Отряд судов, состоявший из корветов ‘Рында’ и ‘Новик’ и клипера ‘Пластун’, под командой флигель-адъютанта, капитана 1-го ранга А. А. Попова, имевшего свой брейд-вымпел на ‘Рынде’, возвращался из трехлетнего кругосветного плавания на родину и был уже в Финском заливе. 18 августа 1860 года эта маленькая эскадра, пользуясь свежим попутным ветром, неслась домой под всеми парусами, узлов по десяти в час. Еще день плавания, и все три товарища, плывшие из Копенгагена вместе, будут, наконец, в Кронштадте.
Нечего и прибавлять, что моряки, возвращавшиеся домой, были в самом радостном настроении.
Еще накануне с флагманского корвета был сделан сигнал: ‘Имеете время привести судно в порядок’, — и на всех судах эскадры прибрались: чистились, красились, мылись, скоблились, чтобы явиться домой в том нарядном, безукоризненном виде, каким вообще отличаются военные суда.
На ‘Пластуне’ в этот день приводили в порядок и вычищали крюйт-камеру, — небольшое, тщательно закрытое место в передней части судна, быстро наполняемое водой, в случае необходимости, — где хранятся порох, снаряды и всё, касающееся артиллерийского снабжения. Разумеется, были приняты все обычные меры предосторожности, обязательные в таких случаях: все огни были потушены на клипере, команда вызвана наверх, и в крюйт-камеру для ее очистки отправились заведующий ей артиллерийский унтер-офицер Савельев и пять человек матросов, которые работали там при особо устроенном, герметически закрытом фонаре, зажигаемом извне, под непосредственным наблюдением старшего офицера и ревизора.
К пяти часам пополудни все работы в крюйт-камере были окончены и, по показанию одного из немногих оставшихся в живых свидетелей, в ней еще находился лишь один унтер-офицер Савельев, — как в пять часов восемь минут раздался страшный взрыв…

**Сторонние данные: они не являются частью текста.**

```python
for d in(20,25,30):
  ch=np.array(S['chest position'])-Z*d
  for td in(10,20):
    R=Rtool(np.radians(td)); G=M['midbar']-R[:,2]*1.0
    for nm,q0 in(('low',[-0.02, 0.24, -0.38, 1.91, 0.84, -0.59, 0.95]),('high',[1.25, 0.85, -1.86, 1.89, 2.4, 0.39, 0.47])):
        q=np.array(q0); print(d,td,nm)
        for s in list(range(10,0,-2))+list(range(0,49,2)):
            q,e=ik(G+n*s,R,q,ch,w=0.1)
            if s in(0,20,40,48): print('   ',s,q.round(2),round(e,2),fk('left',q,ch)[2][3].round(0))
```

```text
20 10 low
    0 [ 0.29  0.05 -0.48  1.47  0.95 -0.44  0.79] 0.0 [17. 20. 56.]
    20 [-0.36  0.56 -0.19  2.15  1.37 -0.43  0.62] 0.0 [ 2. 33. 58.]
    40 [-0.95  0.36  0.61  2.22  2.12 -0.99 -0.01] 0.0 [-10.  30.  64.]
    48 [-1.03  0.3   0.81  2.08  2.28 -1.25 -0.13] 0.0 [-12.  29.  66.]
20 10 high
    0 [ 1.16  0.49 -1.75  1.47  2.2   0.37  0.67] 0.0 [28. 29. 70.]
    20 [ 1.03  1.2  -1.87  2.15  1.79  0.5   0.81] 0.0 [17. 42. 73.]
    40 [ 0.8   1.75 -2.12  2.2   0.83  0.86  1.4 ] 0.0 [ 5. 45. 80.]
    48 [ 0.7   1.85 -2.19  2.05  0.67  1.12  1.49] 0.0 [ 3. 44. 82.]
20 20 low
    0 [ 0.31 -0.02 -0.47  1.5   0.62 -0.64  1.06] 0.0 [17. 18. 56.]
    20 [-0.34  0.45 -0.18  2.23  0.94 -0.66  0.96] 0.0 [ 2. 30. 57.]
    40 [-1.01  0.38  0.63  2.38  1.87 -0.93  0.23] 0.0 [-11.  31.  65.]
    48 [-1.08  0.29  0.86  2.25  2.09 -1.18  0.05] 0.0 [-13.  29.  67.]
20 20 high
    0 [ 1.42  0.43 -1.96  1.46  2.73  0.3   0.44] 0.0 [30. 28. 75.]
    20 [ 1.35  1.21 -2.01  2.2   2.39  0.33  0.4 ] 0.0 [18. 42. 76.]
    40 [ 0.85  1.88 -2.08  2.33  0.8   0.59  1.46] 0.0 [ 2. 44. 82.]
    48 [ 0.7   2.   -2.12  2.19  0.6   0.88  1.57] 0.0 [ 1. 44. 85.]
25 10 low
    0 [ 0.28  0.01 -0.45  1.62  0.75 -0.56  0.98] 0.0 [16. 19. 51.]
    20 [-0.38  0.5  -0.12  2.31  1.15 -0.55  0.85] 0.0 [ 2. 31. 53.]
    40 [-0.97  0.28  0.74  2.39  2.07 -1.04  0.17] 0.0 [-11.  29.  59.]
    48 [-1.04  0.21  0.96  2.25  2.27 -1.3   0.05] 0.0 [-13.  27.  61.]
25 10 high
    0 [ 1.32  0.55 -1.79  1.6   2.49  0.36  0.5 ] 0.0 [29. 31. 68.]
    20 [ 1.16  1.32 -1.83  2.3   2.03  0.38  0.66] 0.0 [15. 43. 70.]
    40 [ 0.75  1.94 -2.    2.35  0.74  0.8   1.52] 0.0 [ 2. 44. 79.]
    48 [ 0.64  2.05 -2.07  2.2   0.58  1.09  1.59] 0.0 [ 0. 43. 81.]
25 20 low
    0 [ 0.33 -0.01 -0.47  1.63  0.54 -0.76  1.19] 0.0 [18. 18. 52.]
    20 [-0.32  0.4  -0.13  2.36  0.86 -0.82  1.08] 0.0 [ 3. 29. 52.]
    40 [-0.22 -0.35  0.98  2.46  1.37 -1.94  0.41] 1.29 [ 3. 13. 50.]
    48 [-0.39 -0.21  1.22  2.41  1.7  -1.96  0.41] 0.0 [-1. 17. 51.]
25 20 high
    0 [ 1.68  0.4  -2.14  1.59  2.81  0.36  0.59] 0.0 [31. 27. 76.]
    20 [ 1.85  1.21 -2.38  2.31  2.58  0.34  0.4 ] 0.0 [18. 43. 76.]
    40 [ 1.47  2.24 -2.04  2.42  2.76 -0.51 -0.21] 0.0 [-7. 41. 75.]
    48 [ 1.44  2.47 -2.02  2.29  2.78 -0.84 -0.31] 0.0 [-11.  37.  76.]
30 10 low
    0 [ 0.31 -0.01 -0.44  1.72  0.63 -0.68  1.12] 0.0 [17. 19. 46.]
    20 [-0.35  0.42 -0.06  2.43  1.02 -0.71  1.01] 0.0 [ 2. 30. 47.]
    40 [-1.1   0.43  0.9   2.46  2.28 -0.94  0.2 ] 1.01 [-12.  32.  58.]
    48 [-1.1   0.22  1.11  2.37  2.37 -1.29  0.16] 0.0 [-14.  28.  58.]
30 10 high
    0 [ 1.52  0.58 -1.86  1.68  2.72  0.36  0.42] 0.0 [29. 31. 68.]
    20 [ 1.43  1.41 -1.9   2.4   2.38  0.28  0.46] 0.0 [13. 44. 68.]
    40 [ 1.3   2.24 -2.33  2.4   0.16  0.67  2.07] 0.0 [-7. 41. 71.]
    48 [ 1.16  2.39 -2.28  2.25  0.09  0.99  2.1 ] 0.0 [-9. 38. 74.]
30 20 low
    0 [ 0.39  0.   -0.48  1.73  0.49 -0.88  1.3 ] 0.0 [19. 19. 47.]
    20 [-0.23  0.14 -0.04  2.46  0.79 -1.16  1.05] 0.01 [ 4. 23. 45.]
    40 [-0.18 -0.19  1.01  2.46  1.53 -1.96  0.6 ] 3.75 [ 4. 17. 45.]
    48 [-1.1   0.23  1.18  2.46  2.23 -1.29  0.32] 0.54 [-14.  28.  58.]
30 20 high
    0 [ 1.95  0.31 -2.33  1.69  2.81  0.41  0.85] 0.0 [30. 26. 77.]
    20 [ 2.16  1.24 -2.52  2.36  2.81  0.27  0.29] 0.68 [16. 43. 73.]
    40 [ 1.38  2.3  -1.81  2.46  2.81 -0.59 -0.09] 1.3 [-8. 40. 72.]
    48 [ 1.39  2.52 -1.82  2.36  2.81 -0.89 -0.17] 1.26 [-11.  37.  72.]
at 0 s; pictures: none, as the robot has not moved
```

‘Мы бросились наверх, — так описывает первый момент после взрыва бывший на ‘Новике’ доктор Вышеславцев, известный автор ‘Очерков кругосветного плавания пером и карандашом’, — ‘Пластун’ еще шел… Вся передняя его часть от грот-мачты была закрыта массой белого, тяжелого дыма, бригрот в клочках, грот-марсель и брамсель еще стояли… Страшная, незабвенная минута!… Но не было времени ужасаться или молиться, каждого из нас призывал долг — долг скорой помощи. Первый понял это наш капитан, и громкий голос его наэлектризировал людей, готовых броситься, казалось, за борт, чтобы подать помощь погибавшим товарищам… Мы в один момент спустились, едва положили руль на борт, все бросились на другую сторону, чтобы не потерять даже минуты, но ‘Пластуна’ уже не было… Дым непроницаемый, тяжелый поднялся от воды, поверхность которой грозно клокотала. Мы увидели на обломках дерев, на всплывших койках людей, по временам вскрываемых волнением. ‘Новик’, спустившись, быстро подошел к месту катастрофы и с невообразимой быстротой сбросил все шлюпки, в которые кинулись все, кому следовало быть на них’.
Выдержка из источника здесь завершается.